Can Maxwell's Fish Eye Lens Really Give Perfect Imaging? Part II. The case with drains

TL;DR

This study uses numerical simulations to investigate Maxwell's fish eye lens with passive drains, revealing that the lens does not produce perfect imaging and that observed subwavelength spots are due to local field enhancement, not perfect focusing.

Contribution

The paper demonstrates through simulations that passive drains do not enable perfect imaging in Maxwell's fish eye lens, challenging previous assumptions about its resolution capabilities.

Findings

Passive drains do not produce perfect images in Maxwell's fish eye lens.

Subwavelength spots are caused by local field enhancement, not the lens's focusing ability.
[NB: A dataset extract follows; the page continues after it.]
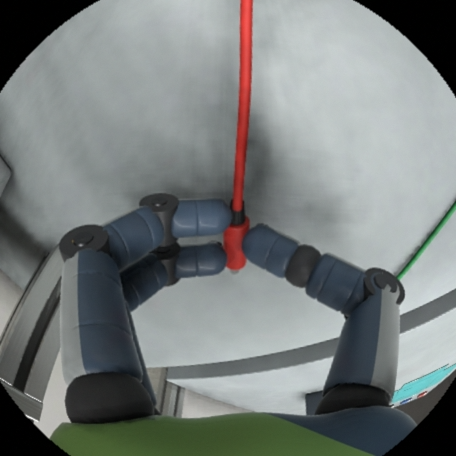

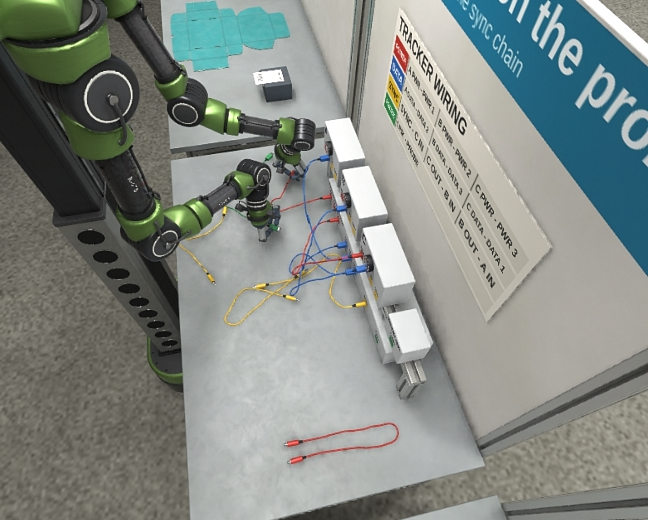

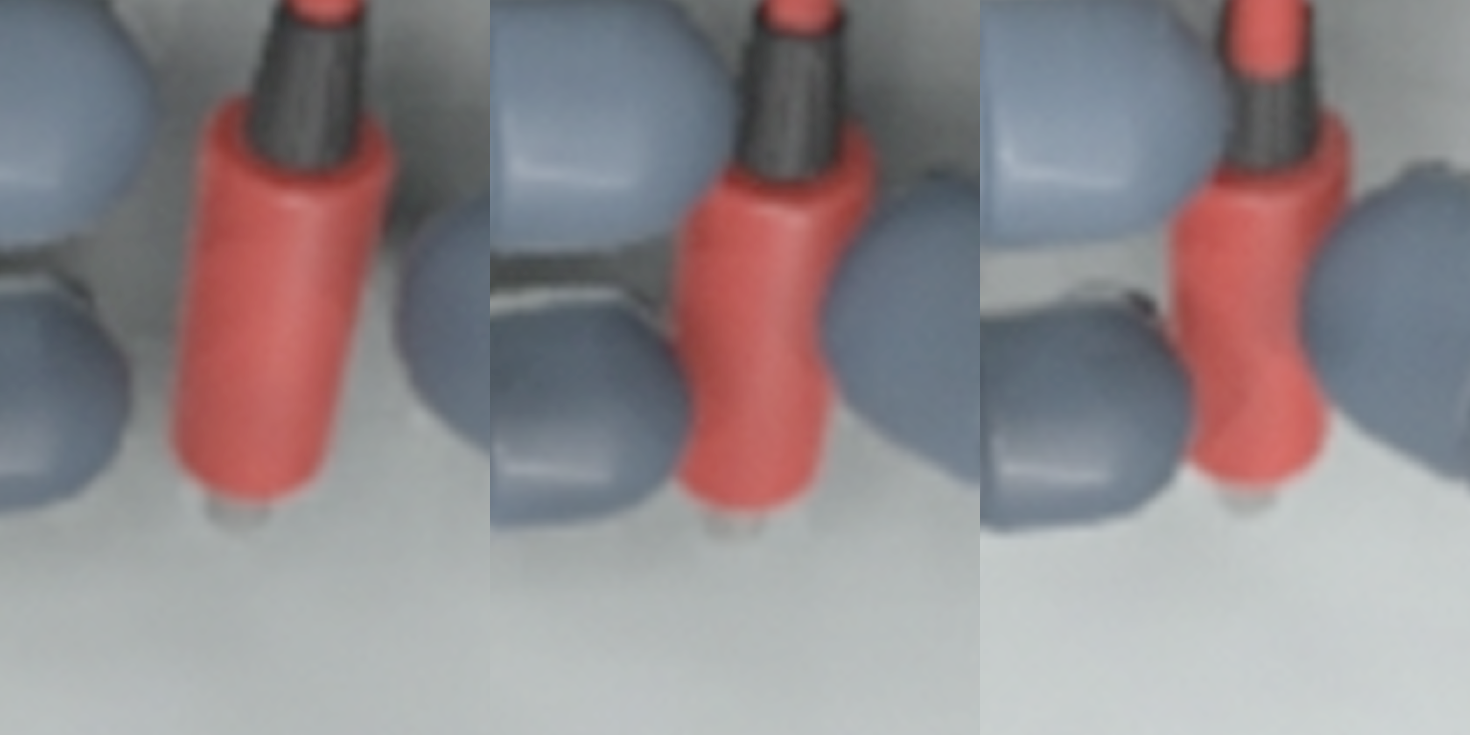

The resolution remains finite even with passive drains present.

Abstract

We use both FEM (finite element method) and FDTD (finite difference time domain method) to simulate the field distribution in Maxwell's fish eye lens with one or more passive drains around the image point. We use the same Maxwell's fish eye lens structure as the one used in recent microwave experiment [arXiv:1007.2530]: Maxwell's fish eye lens bounded by PEC (perfect electric conductor) is inserted between two parallel PEC plates (as a waveguide structure). Our simulation results indicate that if one uses an active coaxial cable as the object and set an array of passive drains around the image region, what one obtains is not an image of the object but only multiple spots resembling the array of passive drains. The resolution of Maxwell's fish eye is finite even with such passive drains at the image locations. We also found that the subwavelength spot around the passive drain is due to the local field enhancement of the metal tip of the drain rather than the fish eye medium or the ability of the drain in extracting waves.